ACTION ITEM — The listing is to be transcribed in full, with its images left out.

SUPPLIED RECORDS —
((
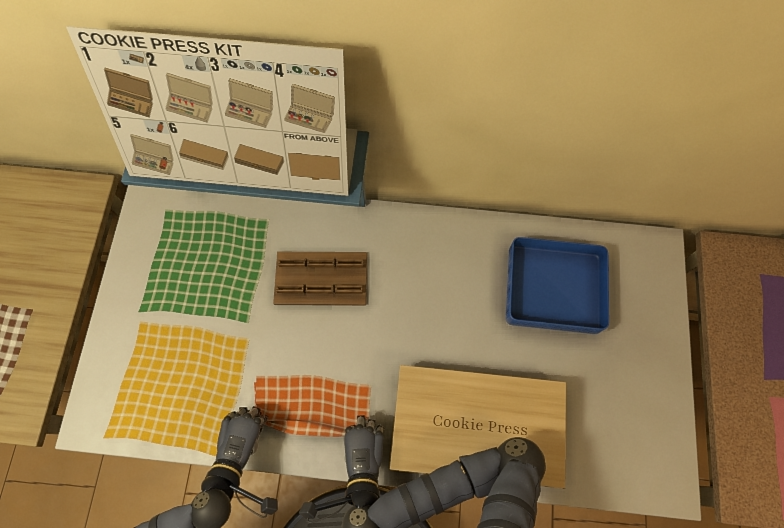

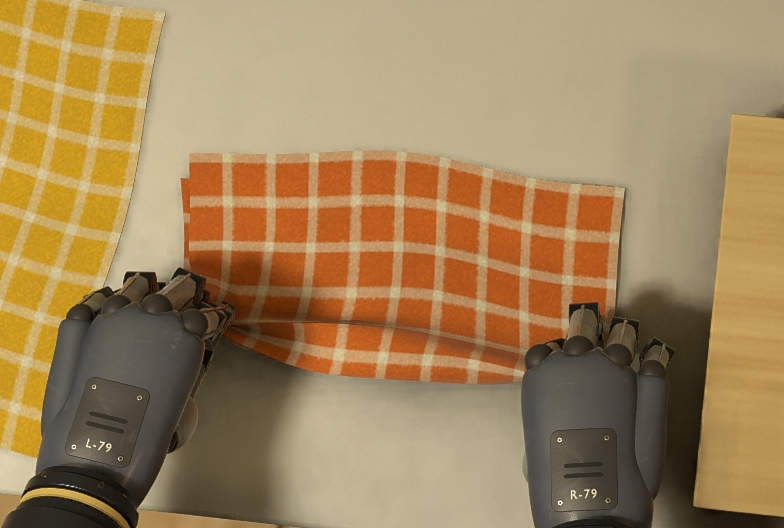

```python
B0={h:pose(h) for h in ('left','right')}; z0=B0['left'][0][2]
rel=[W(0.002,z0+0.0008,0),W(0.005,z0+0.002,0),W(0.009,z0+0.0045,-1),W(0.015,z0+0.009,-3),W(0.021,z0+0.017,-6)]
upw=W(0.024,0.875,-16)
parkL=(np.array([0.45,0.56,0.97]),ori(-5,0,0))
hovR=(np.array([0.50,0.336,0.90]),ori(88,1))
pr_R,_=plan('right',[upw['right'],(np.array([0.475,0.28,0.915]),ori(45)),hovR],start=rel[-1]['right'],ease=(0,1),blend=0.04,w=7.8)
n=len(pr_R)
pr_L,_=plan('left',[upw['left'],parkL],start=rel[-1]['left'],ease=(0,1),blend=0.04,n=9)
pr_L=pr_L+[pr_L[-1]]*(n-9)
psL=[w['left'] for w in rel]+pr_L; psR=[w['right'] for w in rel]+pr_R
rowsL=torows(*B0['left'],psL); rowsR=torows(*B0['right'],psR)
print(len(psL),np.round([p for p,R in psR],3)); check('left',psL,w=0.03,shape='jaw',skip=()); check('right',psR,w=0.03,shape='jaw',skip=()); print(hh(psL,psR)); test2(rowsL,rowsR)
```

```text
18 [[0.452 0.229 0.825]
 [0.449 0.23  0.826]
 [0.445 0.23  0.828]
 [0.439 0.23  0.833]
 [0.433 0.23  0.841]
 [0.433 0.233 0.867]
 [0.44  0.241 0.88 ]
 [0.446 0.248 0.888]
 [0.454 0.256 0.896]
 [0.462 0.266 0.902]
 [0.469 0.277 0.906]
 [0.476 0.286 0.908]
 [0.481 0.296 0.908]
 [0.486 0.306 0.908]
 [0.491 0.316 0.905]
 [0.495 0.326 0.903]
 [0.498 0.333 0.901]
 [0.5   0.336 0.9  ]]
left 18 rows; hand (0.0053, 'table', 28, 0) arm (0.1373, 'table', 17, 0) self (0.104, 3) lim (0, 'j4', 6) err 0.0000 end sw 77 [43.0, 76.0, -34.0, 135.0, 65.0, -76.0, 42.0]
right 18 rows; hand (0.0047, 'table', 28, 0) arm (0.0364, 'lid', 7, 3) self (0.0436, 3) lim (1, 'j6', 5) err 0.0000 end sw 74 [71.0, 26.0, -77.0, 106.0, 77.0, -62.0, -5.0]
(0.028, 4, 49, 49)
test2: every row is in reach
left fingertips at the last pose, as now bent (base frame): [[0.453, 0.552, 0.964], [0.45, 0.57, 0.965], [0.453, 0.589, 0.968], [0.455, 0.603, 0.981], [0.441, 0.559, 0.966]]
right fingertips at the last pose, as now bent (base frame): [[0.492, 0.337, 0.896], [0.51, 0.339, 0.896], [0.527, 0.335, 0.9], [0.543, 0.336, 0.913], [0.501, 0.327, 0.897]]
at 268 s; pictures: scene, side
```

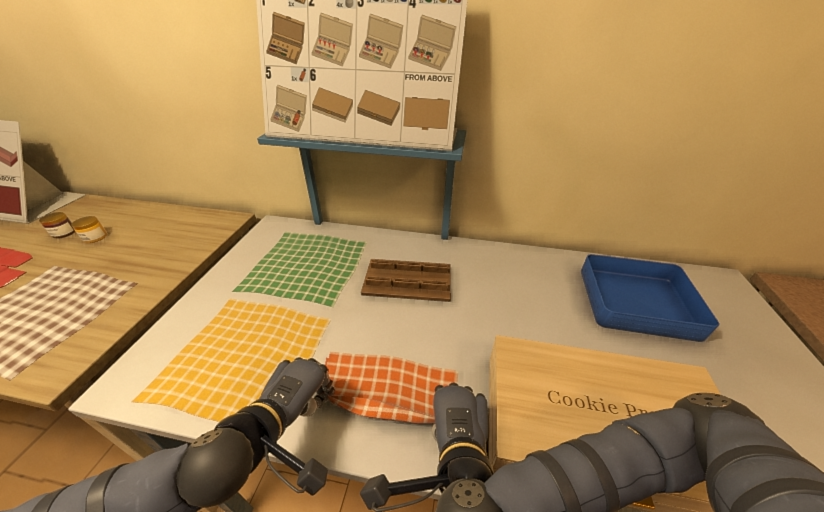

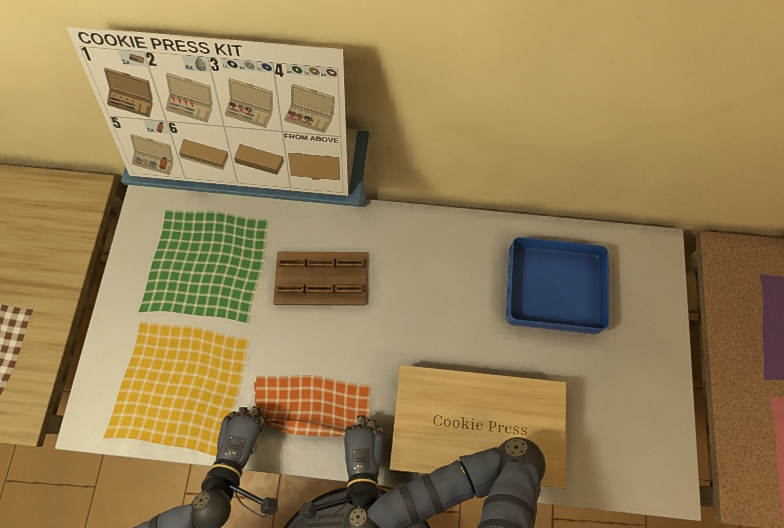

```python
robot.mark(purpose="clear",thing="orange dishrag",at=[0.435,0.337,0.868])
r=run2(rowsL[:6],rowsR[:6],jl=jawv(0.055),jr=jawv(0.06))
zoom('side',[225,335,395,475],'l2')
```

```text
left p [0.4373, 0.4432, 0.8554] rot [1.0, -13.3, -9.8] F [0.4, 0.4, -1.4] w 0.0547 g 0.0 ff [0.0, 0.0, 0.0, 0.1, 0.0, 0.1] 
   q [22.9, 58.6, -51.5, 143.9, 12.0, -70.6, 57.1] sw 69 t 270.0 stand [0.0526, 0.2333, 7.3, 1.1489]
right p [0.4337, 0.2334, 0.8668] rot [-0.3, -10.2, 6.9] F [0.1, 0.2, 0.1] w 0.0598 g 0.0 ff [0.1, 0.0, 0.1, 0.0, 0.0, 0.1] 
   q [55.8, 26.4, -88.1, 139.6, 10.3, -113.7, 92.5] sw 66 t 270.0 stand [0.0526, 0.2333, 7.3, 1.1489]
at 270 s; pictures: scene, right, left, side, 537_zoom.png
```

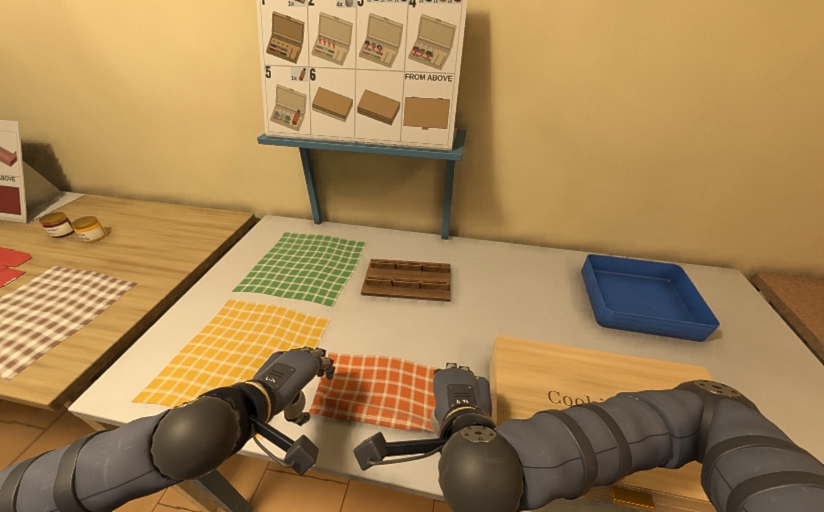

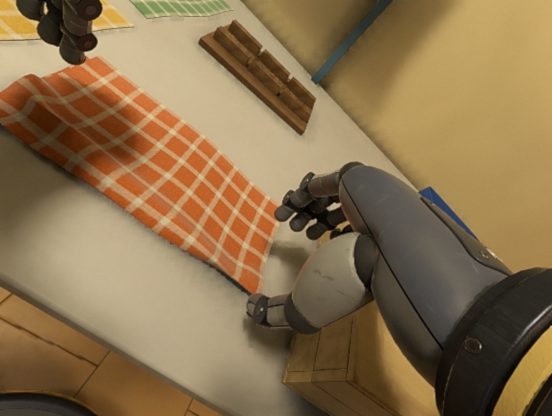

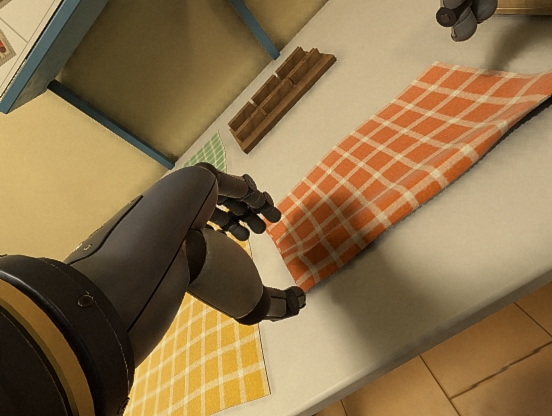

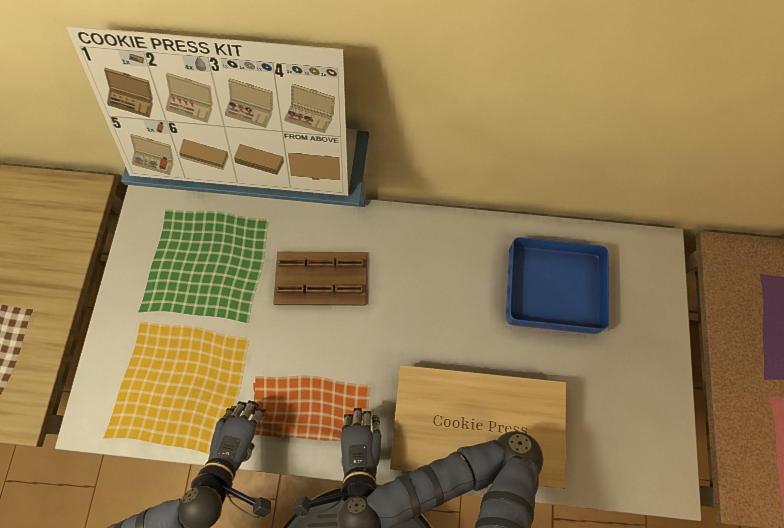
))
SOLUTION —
```python
B0={h:pose(h) for h in ('left','right')}; z0=B0['left'][0][2]
rel=[W(0.002,z0+0.0008,0),W(0.005,z0+0.002,0),W(0.009,z0+0.0045,-1),W(0.015,z0+0.009,-3),W(0.021,z0+0.017,-6)]
upw=W(0.024,0.875,-16)
parkL=(np.array([0.45,0.56,0.97]),ori(-5,0,0))
hovR=(np.array([0.50,0.336,0.90]),ori(88,1))
pr_R,_=plan('right',[upw['right'],(np.array([0.475,0.28,0.915]),ori(45)),hovR],start=rel[-1]['right'],ease=(0,1),blend=0.04,w=7.8)
n=len(pr_R)
pr_L,_=plan('left',[upw['left'],parkL],start=rel[-1]['left'],ease=(0,1),blend=0.04,n=9)
pr_L=pr_L+[pr_L[-1]]*(n-9)
psL=[w['left'] for w in rel]+pr_L; psR=[w['right'] for w in rel]+pr_R
rowsL=torows(*B0['left'],psL); rowsR=torows(*B0['right'],psR)
print(len(psL),np.round([p for p,R in psR],3)); check('left',psL,w=0.03,shape='jaw',skip=()); check('right',psR,w=0.03,shape='jaw',skip=()); print(hh(psL,psR)); test2(rowsL,rowsR)
```

```text
18 [[0.452 0.229 0.825]
 [0.449 0.23  0.826]
 [0.445 0.23  0.828]
 [0.439 0.23  0.833]
 [0.433 0.23  0.841]
 [0.433 0.233 0.867]
 [0.44  0.241 0.88 ]
 [0.446 0.248 0.888]
 [0.454 0.256 0.896]
 [0.462 0.266 0.902]
 [0.469 0.277 0.906]
 [0.476 0.286 0.908]
 [0.481 0.296 0.908]
 [0.486 0.306 0.908]
 [0.491 0.316 0.905]
 [0.495 0.326 0.903]
 [0.498 0.333 0.901]
 [0.5   0.336 0.9  ]]
left 18 rows; hand (0.0053, 'table', 28, 0) arm (0.1373, 'table', 17, 0) self (0.104, 3) lim (0, 'j4', 6) err 0.0000 end sw 77 [43.0, 76.0, -34.0, 135.0, 65.0, -76.0, 42.0]
right 18 rows; hand (0.0047, 'table', 28, 0) arm (0.0364, 'lid', 7, 3) self (0.0436, 3) lim (1, 'j6', 5) err 0.0000 end sw 74 [71.0, 26.0, -77.0, 106.0, 77.0, -62.0, -5.0]
(0.028, 4, 49, 49)
test2: every row is in reach
left fingertips at the last pose, as now bent (base frame): [[0.453, 0.552, 0.964], [0.45, 0.57, 0.965], [0.453, 0.589, 0.968], [0.455, 0.603, 0.981], [0.441, 0.559, 0.966]]
right fingertips at the last pose, as now bent (base frame): [[0.492, 0.337, 0.896], [0.51, 0.339, 0.896], [0.527, 0.335, 0.9], [0.543, 0.336, 0.913], [0.501, 0.327, 0.897]]
at 268 s; pictures: scene, side
```



```python
robot.mark(purpose="clear",thing="orange dishrag",at=[0.435,0.337,0.868])
r=run2(rowsL[:6],rowsR[:6],jl=jawv(0.055),jr=jawv(0.06))
zoom('side',[225,335,395,475],'l2')
```

```text
left p [0.4373, 0.4432, 0.8554] rot [1.0, -13.3, -9.8] F [0.4, 0.4, -1.4] w 0.0547 g 0.0 ff [0.0, 0.0, 0.0, 0.1, 0.0, 0.1] 
   q [22.9, 58.6, -51.5, 143.9, 12.0, -70.6, 57.1] sw 69 t 270.0 stand [0.0526, 0.2333, 7.3, 1.1489]
right p [0.4337, 0.2334, 0.8668] rot [-0.3, -10.2, 6.9] F [0.1, 0.2, 0.1] w 0.0598 g 0.0 ff [0.1, 0.0, 0.1, 0.0, 0.0, 0.1] 
   q [55.8, 26.4, -88.1, 139.6, 10.3, -113.7, 92.5] sw 66 t 270.0 stand [0.0526, 0.2333, 7.3, 1.1489]
at 270 s; pictures: scene, right, left, side, 537_zoom.png
```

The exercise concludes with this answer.